Bruno M.

En 2001, sur l’île d’Yeu, alors que je photographiais les grandes marées au bord des falaises, une énorme vague a frappé la roche en m'emportant avec elle. Cette chute de plus de 12 mètres de haut aurait dû avoir raison de ma vie. J’ai pensé à mes filles, me suis dit que cette mort était absurde... Juste pour une photo… Je me suis réveillé à l’hôpital. J’étais ensanglanté, mais indemne : un miracle. Cet épisode m’a fait prendre conscience que je passais à côté de ma vie, de mon rêve, faire du cinéma. Depuis, j'ai abandonné ma carrière d'architecte, et place toute mon énergie et ma passion à écrire et réaliser des films. Pendant 20 ans, j’ai dirigé une agence d’architecture et les dernières années, je les ai consacrées à des projets très économiques fait à partir de matériaux de récupération. Mon amour pour l’architecture m’a donné envie de chercher une forme qui me procure le bonheur de composer. Architecte ou cinéaste sont deux métiers qui ne laissent pas une minute de répit.
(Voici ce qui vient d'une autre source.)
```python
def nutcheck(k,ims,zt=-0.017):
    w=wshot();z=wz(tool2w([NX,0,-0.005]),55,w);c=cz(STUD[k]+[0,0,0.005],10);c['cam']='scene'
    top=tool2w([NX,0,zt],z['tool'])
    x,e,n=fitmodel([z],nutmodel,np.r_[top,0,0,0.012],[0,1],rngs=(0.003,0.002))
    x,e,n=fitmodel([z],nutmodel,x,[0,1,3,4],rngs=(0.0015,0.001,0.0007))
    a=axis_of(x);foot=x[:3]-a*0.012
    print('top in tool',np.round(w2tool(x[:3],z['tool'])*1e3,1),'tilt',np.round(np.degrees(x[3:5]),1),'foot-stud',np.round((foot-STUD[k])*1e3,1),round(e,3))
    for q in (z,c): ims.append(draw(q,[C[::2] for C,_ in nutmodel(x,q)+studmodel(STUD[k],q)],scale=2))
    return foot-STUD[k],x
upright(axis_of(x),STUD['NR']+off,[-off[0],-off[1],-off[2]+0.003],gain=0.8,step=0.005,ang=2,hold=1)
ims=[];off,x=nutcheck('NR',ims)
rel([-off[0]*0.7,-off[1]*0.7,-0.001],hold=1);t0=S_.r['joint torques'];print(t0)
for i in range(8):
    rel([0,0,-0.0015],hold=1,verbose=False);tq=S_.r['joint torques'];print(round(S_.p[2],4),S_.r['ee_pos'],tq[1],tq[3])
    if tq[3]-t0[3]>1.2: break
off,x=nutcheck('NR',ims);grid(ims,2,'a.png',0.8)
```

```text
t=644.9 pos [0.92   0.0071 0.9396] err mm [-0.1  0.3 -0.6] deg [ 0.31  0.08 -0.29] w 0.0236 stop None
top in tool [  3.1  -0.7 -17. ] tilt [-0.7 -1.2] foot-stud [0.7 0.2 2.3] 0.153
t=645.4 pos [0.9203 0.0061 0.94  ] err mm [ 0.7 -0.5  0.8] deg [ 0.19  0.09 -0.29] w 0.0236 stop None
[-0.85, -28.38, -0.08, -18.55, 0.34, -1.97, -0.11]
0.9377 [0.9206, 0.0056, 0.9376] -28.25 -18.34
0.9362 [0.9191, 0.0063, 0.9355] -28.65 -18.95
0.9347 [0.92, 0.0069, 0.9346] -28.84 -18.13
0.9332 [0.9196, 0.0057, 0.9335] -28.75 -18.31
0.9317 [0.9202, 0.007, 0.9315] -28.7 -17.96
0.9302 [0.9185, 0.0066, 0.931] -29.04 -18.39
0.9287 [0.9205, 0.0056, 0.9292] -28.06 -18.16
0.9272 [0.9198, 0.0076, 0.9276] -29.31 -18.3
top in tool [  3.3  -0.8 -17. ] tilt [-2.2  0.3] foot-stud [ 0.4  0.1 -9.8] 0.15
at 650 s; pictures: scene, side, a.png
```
Tu dialogues avec le béton pour l’un et avec des acteurs pour l’autre, mais il y a une sacrée différence entre ces deux professions formidables. Dans le cinéma, c’est ce côté « aventure » qui me plaît. L’architecture a un confort qui à la longue peut finir par ennuyer. Avec le cinéma, à l’inverse, c’est sauvage. Tu joues ta vie à chaque projet.